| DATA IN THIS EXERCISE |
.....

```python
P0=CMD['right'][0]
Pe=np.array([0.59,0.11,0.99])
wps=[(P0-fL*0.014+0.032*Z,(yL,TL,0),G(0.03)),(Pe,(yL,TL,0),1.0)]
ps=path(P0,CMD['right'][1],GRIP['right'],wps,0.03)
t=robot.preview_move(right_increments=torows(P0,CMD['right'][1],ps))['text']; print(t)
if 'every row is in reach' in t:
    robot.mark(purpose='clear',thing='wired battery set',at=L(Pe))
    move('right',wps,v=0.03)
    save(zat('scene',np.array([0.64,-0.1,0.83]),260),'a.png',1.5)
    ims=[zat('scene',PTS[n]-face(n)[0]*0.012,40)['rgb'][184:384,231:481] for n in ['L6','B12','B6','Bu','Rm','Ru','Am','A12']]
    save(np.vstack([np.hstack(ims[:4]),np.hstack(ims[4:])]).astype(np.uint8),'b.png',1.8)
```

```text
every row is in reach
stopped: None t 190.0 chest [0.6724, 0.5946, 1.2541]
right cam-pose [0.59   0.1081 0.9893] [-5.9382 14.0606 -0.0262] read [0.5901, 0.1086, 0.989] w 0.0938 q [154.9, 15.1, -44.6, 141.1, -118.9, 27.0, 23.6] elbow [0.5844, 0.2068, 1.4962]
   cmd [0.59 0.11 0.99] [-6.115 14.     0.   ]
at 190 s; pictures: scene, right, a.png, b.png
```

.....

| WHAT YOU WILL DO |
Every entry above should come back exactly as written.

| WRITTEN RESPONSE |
```python
P0=CMD['right'][0]
Pe=np.array([0.59,0.11,0.99])
wps=[(P0-fL*0.014+0.032*Z,(yL,TL,0),G(0.03)),(Pe,(yL,TL,0),1.0)]
ps=path(P0,CMD['right'][1],GRIP['right'],wps,0.03)
t=robot.preview_move(right_increments=torows(P0,CMD['right'][1],ps))['text']; print(t)
if 'every row is in reach' in t:
    robot.mark(purpose='clear',thing='wired battery set',at=L(Pe))
    move('right',wps,v=0.03)
    save(zat('scene',np.array([0.64,-0.1,0.83]),260),'a.png',1.5)
    ims=[zat('scene',PTS[n]-face(n)[0]*0.012,40)['rgb'][184:384,231:481] for n in ['L6','B12','B6','Bu','Rm','Ru','Am','A12']]
    save(np.vstack([np.hstack(ims[:4]),np.hstack(ims[4:])]).astype(np.uint8),'b.png',1.8)
```

```text
every row is in reach
stopped: None t 190.0 chest [0.6724, 0.5946, 1.2541]
right cam-pose [0.59   0.1081 0.9893] [-5.9382 14.0606 -0.0262] read [0.5901, 0.1086, 0.989] w 0.0938 q [154.9, 15.1, -44.6, 141.1, -118.9, 27.0, 23.6] elbow [0.5844, 0.2068, 1.4962]
   cmd [0.59 0.11 0.99] [-6.115 14.     0.   ]
at 190 s; pictures: scene, right, a.png, b.png
```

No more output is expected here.